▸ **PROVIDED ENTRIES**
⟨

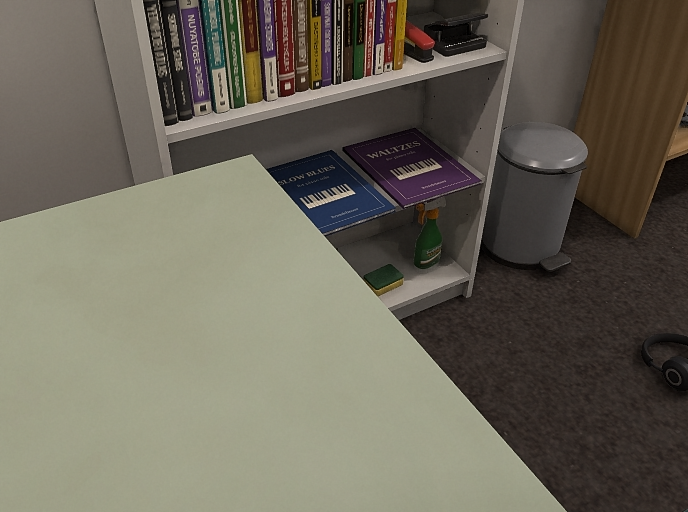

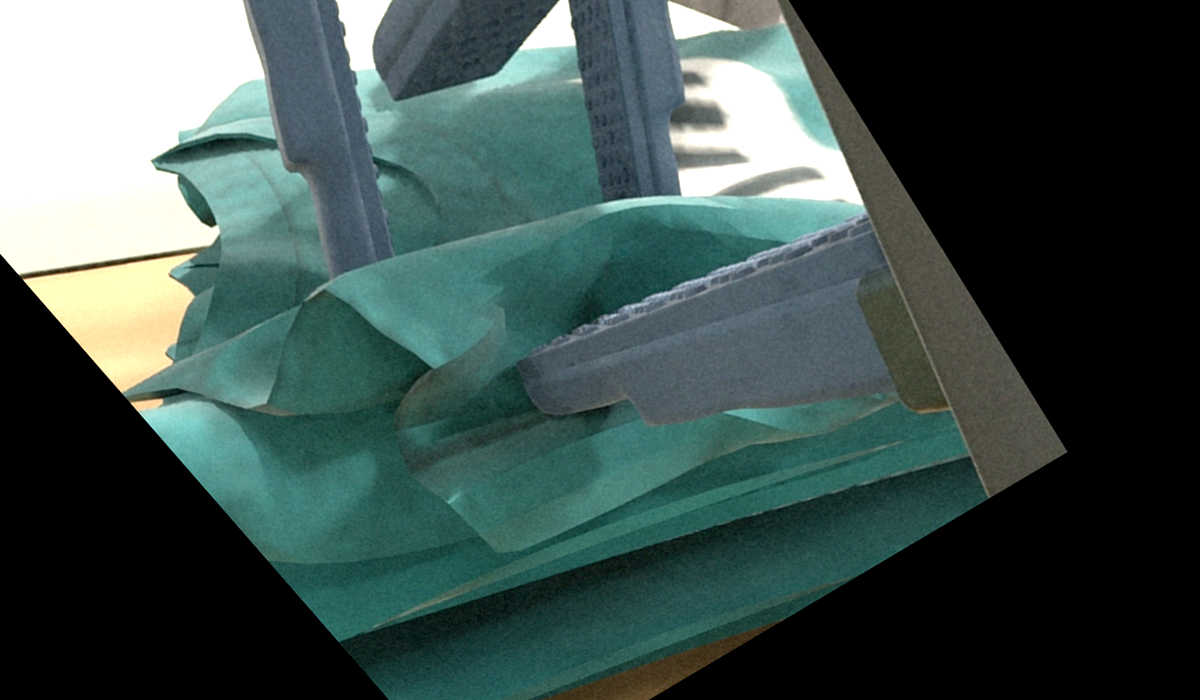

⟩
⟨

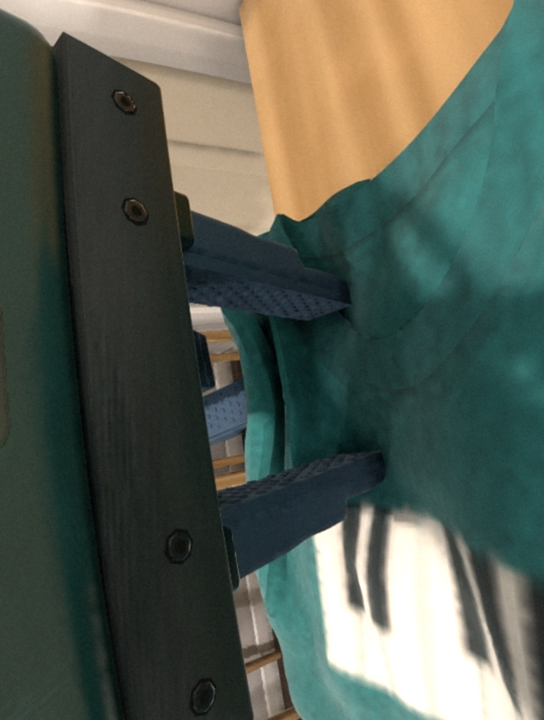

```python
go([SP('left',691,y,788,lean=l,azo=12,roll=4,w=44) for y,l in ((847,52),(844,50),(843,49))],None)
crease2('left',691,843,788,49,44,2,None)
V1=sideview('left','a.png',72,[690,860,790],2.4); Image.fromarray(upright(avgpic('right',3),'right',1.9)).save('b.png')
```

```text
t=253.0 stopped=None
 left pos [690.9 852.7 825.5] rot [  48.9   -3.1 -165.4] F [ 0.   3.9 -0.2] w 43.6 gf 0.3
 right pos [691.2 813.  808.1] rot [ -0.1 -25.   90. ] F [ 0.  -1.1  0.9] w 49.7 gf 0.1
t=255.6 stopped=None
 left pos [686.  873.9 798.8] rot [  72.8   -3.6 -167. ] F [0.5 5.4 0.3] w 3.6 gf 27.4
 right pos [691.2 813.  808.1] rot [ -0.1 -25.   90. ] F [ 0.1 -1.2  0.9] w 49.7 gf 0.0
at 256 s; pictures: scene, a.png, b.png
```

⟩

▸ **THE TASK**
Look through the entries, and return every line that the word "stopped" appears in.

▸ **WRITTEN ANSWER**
t=253.0 stopped=None
t=255.6 stopped=None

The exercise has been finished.